Ammen Sharp ran this time. He went as fast as he could in the dark of the city’s narrow ways, following one of the possible routes he had plotted in his mind during those long hours of waiting on the tavern’s roof. He did not need the light of day, here amongst the alleys that had once been his father’s domain. Down, down towards the harbour he ran, cutting this way and that, back and forth amongst the crowded ramshackle houses of poor fishermen and shore-scavengers. The bolt-hole he had found for himself, an abandoned kiln in a workshop long ago ruined by fire, awaited him: safe and secret. And as he ran, his mind raced too. He was done with Urik, but a further task remained to him. One more death was required in answer to what had happened in Polochain’s warehouse, and he already knew it would be far more difficult to contrive than Urik’s had been. It might even be beyond him; attempting it might achieve nothing but his own death. Nevertheless, he would try. It was the least his father deserved.
So, somehow, Ammen Sharp would find a way to kill the Shadowhand.
IV
“I heard y
ou had a disagreement with Aewult’s whore.” Roaric nan Kilkry-Haig had an unpleasant, bitter smile on his face as he spoke.
Anyara avoided his gaze. “I thought she was a singer or something,” she said.
“A dancer, once upon a time I think. Still, she loves his wealth, his glory, not him,” Roaric said with a shrug. “Makes her something of a whore, doesn’t it?”
Lheanor’s son made Anyara uncomfortable. He meant well, she knew. He thought himself a friend and ally of her Blood, and no doubt she could trust him in that. His anger was so raw, though, his character so veined with hostility, that it coloured his every conversation. Anyara suspected that what she saw in him was a distorted reflection of herself as she might have been, had she not learned to hold back bitterness and sorrow by strength of will.

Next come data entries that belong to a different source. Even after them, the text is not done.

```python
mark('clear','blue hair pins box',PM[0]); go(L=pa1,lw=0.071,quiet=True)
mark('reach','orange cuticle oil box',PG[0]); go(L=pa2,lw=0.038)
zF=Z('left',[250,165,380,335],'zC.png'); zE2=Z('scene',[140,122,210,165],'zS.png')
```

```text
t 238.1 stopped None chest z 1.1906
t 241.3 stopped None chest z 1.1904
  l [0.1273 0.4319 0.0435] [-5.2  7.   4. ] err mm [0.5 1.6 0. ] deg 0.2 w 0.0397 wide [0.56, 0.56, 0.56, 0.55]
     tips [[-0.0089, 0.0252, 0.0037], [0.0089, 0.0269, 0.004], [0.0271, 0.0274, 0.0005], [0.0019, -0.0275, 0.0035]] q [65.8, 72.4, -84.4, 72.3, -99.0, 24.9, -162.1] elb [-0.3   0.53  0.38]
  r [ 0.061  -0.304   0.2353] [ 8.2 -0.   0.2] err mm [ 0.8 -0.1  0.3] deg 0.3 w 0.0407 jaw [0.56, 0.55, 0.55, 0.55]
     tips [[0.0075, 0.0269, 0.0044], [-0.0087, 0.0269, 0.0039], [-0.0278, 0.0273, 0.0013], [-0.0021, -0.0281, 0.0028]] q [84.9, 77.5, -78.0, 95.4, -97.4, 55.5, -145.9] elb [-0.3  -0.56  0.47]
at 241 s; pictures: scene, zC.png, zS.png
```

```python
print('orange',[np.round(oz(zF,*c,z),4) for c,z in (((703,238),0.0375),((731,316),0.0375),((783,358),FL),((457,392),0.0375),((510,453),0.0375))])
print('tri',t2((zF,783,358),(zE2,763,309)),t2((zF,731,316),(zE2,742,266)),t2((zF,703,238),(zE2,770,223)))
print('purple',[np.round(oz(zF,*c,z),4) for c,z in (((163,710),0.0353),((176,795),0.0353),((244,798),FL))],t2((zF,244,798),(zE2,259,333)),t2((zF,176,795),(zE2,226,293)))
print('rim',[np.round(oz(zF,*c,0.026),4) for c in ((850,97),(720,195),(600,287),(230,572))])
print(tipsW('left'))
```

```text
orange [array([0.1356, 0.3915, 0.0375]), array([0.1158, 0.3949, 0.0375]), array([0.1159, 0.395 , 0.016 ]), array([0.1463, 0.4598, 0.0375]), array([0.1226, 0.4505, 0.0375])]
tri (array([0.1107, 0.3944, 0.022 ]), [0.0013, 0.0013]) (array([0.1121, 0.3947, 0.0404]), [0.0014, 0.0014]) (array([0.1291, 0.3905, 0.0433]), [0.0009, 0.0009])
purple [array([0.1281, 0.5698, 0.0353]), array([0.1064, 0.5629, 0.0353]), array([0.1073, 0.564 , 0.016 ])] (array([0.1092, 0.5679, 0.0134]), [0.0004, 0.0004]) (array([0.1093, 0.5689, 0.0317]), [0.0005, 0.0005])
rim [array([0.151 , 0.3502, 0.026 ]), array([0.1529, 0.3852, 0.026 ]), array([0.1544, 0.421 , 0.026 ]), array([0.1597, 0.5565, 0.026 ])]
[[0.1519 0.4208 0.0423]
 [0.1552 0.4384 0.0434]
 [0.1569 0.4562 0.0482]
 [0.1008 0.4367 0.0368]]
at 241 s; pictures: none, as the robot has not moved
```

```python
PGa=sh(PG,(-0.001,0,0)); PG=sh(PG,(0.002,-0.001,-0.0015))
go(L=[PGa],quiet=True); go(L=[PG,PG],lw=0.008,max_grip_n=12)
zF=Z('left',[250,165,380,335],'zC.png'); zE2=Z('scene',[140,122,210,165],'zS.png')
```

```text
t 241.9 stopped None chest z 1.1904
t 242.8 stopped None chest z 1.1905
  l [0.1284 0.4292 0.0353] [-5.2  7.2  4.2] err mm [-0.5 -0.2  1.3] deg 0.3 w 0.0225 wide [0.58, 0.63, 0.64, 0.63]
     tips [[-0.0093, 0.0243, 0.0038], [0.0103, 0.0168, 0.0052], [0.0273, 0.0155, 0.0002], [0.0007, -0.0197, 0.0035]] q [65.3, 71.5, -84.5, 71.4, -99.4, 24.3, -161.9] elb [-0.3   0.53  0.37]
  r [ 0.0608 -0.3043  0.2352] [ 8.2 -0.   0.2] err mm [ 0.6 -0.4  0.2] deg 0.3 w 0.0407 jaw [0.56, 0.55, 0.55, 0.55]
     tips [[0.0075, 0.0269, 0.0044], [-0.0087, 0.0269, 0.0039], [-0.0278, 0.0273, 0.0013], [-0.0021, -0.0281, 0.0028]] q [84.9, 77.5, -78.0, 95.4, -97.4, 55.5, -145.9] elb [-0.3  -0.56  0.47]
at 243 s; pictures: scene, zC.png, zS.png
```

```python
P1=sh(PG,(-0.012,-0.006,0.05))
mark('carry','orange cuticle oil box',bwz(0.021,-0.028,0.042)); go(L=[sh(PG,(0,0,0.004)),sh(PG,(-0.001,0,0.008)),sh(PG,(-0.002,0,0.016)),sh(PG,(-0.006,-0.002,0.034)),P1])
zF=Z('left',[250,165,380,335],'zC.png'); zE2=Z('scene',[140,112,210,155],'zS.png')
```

She found it ugly.
They rode together down towards the harbour. Coinach was, as always now, at Anyara’s side. Roaric’s Shield boasted half a dozen burly members, and they had taken the lead, barging a path through the crowds of Sea Street. A sealer’s boat had arrived that morning, carrying sick and exhausted survivors of the fall of Glasbridge. Their own flimsy vessel had been driven ashore on Il Anaron’s bleak northern coastline, after drifting, without stores of food or water, for a long time. Roaric meant to see to their care himself, and had invited Anyara to come with him.
“Anyway, I was pleased to hear you had put her in her place,” the Bloodheir continued. “She imagines herself untouchable merely because she shares Aewult’s bed. As if such things counted for anything here. She’d do well to learn a little discretion.”
“I was told Aewult is leaving, in any case,” said Anyara. She had no wish to dwell on her encounter with Ishbel. Even the memory of it made her angry, at both Ishbel and herself. It had been an act of weakness to so deliberately pick an argument with the woman.